In 1946, using the 100 inches telescope of Mount Wilson, Horace Babcock first measured the magnetic field that is common to all these stars and found values ranging from some thousand Gauss (Earth magnetic field is 0.3-0.6 Gauss) to the record of 34'000 Gauss for silicon star HD215441.
This strong magnetic field is not present only in a class of peculiar hot A and B stars that show strong Hg and Mn lines. All the magnetic peculiar A stars are very slow rotators because of the magnetic braking effect and thus show very narrow spectral lines.
The strenght of spectral lines is often periodic and sincronous with variation of the magnetic field. One of the stars where this variation is more evident is 73 Draconis. Also the brightness undergoes small periodic variations.
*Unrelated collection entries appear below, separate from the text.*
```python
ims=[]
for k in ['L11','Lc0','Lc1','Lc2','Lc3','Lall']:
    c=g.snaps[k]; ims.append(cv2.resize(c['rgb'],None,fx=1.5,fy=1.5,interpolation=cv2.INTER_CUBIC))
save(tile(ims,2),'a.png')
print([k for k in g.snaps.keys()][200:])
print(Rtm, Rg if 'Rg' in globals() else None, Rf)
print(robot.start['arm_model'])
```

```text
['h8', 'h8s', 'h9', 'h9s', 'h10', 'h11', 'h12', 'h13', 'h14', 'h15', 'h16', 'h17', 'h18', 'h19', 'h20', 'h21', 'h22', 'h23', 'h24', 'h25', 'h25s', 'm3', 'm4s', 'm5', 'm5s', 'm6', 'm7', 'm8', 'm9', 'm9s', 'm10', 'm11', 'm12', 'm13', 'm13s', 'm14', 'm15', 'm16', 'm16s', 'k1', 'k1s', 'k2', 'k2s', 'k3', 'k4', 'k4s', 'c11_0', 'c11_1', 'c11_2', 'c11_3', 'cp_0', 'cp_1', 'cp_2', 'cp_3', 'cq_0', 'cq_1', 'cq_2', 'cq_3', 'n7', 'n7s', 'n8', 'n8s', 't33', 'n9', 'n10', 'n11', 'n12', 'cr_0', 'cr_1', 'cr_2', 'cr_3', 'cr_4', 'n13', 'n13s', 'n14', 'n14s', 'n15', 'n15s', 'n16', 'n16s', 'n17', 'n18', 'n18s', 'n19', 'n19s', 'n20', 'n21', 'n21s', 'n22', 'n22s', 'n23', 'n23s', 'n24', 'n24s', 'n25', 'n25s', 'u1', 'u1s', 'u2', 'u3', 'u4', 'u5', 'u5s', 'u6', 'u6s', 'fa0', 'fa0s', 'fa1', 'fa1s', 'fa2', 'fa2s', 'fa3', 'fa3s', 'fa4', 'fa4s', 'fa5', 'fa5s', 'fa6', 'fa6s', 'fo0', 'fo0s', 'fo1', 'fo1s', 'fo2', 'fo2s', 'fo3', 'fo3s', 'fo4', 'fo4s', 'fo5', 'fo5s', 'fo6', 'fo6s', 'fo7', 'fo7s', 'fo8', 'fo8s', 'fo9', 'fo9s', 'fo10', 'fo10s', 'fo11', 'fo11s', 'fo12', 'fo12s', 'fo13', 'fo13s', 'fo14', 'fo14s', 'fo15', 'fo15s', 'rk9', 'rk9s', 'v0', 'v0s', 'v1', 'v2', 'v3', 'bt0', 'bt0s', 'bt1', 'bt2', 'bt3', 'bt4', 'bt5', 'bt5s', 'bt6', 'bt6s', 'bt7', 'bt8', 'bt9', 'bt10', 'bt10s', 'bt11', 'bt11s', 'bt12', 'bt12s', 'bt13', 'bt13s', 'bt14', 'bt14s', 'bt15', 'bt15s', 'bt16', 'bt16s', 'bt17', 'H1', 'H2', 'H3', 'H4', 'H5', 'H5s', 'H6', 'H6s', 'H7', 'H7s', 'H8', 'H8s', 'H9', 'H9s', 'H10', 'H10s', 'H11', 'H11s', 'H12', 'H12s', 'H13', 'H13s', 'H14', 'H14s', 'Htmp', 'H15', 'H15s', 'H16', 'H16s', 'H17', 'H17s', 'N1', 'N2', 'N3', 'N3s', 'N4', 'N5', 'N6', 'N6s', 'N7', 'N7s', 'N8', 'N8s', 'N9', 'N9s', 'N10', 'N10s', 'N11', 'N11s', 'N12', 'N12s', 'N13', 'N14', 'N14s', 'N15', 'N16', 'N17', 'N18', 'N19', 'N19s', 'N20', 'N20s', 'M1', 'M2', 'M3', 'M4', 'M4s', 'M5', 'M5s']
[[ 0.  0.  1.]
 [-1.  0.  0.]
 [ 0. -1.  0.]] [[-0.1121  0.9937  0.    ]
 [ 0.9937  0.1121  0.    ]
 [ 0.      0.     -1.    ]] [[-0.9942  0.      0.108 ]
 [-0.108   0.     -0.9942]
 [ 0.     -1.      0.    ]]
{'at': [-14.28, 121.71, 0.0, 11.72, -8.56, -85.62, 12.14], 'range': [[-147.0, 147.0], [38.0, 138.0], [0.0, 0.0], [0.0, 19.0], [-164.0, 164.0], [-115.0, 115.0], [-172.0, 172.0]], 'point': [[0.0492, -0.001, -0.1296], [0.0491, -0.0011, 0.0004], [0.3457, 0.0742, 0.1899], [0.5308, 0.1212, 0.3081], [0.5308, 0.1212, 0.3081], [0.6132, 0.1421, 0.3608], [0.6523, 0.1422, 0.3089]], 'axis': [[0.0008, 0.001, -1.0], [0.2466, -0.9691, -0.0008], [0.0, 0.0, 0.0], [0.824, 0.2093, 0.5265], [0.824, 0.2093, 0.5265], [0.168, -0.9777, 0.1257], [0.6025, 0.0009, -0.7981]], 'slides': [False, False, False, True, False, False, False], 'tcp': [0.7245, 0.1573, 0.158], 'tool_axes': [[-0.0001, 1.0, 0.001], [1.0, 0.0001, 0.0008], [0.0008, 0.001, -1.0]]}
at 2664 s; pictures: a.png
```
The first periodic Ap star discovered has been Cor Caroli in 1914, that shows a 0.05 variation in a 3 days period.

Picture 1: Spectrum of Ap(Si) star q Aur , with 0.6 Å/pixel dispersion and 5 min exposure (Cassegrain F/15 diam 60 cm) recorded on 4th April 2005. Strong ionized silicon lines are labeled blue.

Abundancies of anomalous elements is associated with ionisation temperature of the star. Silicon stars belong to late B or A0 class, Lantanids and Cr rich stars are a bit colder and even colder are Sr stars that arrive to the F0 class.
The theory that better explains the behaviour of these stars is the oblique rotator. This means that a fixed magnetic field rotates with the stars but misaligned with the rotation axis. Disomogenities of the chemical distribution on the surface are associated with the emerging regions of the magnetic field and thus rotate with the same period of the star. But many questions are still debated. Which is the origin of the magnetic field? Why these strange elements are associated with the field?
Some bright Ap stars are: q Aur (Si), a Cnv (EuSiCr), e Uma (CrEuMn), n Aur (HoDy), b Crb (SrEuCr), 73 Draconis (righe Cr-Eu variabili con periodo di 20.7 giorni).